Really thank you for the detailed insights — they’ve been extremely helpful.
Just to be precise, the card that failed on me was the TEAMGROUP A2 Pro Plus Card 256GB microSDXC UHS-I U3 A2. Its failure mode matches exactly what you described: after normal, mid-pattern use, it suddenly entered a permanent read-only state. It can’t be formatted or written to on Windows, Android, Linux tools, or even with SD Association Formatter, and all write attempts fail with I/O errors — which strongly suggests that the permanent write-protect bit was set.

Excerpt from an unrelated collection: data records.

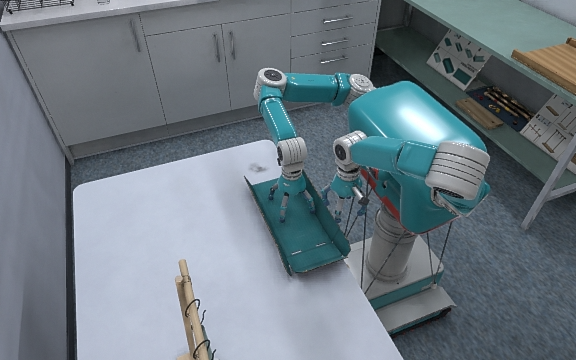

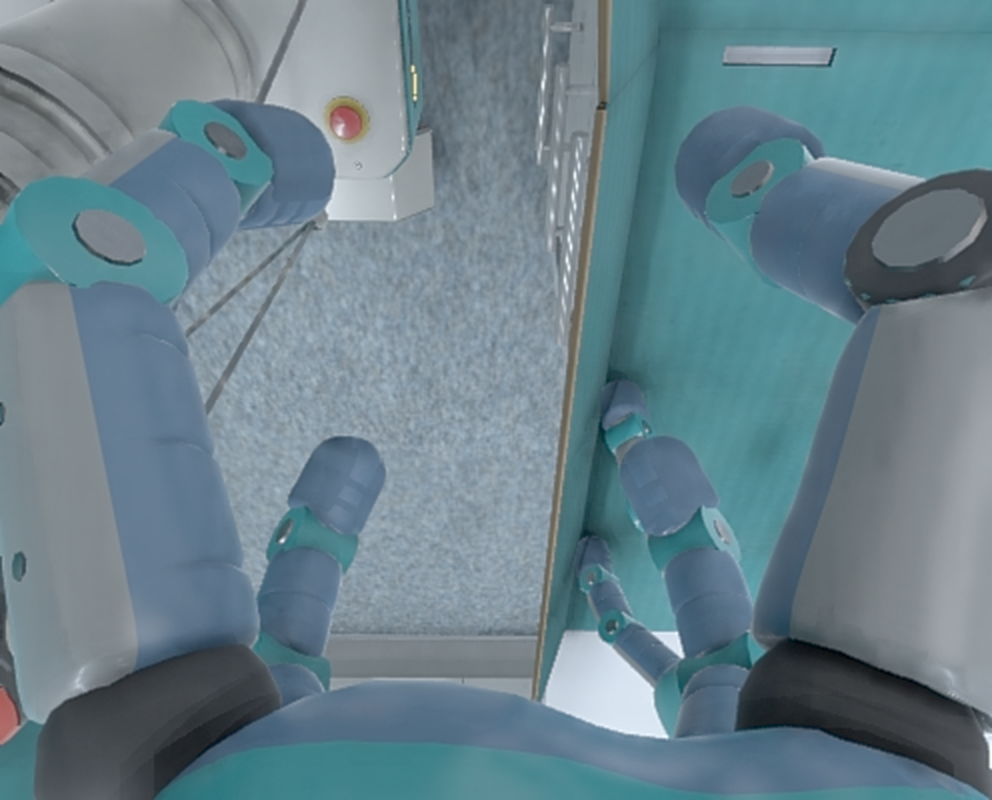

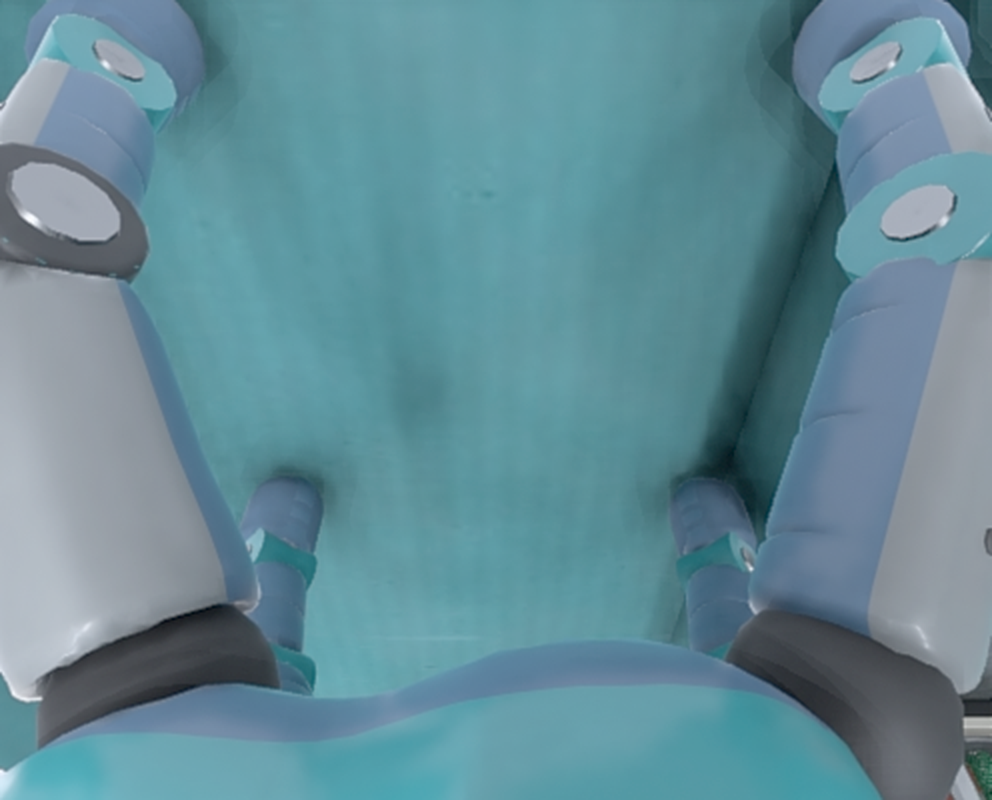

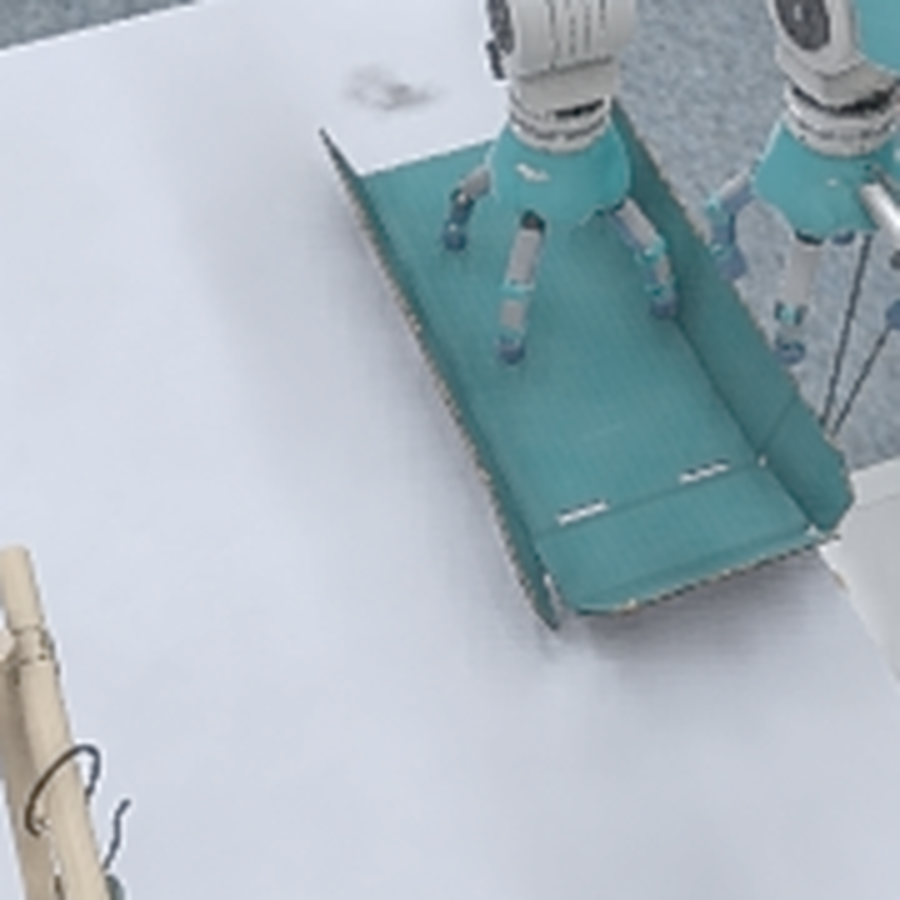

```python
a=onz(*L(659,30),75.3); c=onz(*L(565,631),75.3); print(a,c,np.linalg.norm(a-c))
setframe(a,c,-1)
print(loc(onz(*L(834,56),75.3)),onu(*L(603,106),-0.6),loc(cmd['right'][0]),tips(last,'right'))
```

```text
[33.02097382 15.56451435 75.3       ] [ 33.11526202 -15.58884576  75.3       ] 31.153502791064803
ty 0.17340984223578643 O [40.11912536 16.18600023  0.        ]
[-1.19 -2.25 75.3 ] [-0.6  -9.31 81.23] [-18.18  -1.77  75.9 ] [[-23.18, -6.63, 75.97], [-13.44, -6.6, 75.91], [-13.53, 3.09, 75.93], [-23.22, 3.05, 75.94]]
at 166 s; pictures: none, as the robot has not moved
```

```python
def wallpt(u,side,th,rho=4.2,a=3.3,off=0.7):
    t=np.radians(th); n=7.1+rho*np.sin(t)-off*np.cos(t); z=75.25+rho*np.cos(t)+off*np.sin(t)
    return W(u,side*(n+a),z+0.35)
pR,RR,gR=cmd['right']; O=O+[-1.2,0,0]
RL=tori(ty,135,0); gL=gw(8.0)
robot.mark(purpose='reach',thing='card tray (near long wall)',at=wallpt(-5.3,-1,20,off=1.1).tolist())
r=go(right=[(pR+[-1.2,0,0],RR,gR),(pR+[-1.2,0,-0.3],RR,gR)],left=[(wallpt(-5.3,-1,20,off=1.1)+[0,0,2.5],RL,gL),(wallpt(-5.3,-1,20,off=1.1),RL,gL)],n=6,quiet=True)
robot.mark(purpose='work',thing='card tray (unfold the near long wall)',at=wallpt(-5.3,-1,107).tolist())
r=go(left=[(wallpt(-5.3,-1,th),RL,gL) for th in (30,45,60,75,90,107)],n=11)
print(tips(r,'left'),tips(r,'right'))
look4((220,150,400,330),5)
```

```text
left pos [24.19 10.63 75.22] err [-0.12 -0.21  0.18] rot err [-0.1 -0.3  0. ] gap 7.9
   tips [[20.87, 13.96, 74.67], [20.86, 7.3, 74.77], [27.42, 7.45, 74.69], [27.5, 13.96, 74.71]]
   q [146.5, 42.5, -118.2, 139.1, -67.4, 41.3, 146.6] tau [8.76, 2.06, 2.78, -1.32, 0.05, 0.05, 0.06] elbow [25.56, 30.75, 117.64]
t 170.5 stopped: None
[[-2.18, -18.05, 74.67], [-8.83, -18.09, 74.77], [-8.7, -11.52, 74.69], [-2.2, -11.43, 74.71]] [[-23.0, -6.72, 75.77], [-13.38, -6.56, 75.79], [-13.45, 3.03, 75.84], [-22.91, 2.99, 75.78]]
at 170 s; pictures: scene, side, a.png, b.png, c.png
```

To avoid repeating this experience, I’m trying to understand what specifically tends to trigger this behavior. From your testing and experience, are there certain usage patterns or conditions that correlate more strongly with this kind of failure? For example:
large sequential write bursts
operating near full capacity
unsafe removal or power loss during writes
long idle periods followed by heavy writes
or simply cumulative wear crossing an internal controller threshold
I’m currently considering the HIKSEMI HS-TF-C1 256GB. My usage pattern is fairly consistent: one large write cycle every two weeks (roughly 88–175GB per cycle), with mostly read usage in between. I don’t expect infinite endurance — I’m just trying to minimize the risk of another abrupt, permanent read-only lockout like the one I experienced with the TEAMGROUP card.
Any guidance on what to avoid — or how to use the C1 more safely — would be greatly appreciated.
Hi Mohamed,
I haven’t identified any patterns that causes this to happen. I believe that good cards employ ECC to correct for errors in the stored data — it could simply be that the card flips that “permanent write protect” bit when it encounters an error that it can’t correct (or when it’s reached a certain threshold for the number of uncorrectable errors encountered).
Thank you matt!
That’s makes perfect sense.
So it sounds like the most likely cause for the TEAMGROUP A2 Pro Plus 256GB going read-only was cumulative wear or hitting a threshold for uncorrectable errors, rather than any specific action like large writes or full capacity operation. That aligns with my experience — the card was used normally, with large write cycles every couple of weeks, and suddenly became read-only.
Given that, would you say the hiksemi HS-TF-C1 256GB is likely to avoid this issue under similar usage — roughly 88–175GB writes every two weeks, mostly read in between — or is this kind of permanent write-protect risk essentially unavoidable over time with any high-volume SD usage?
I just want to make sure I’m not repeating the same scenario with the C1 before I pull the trigger.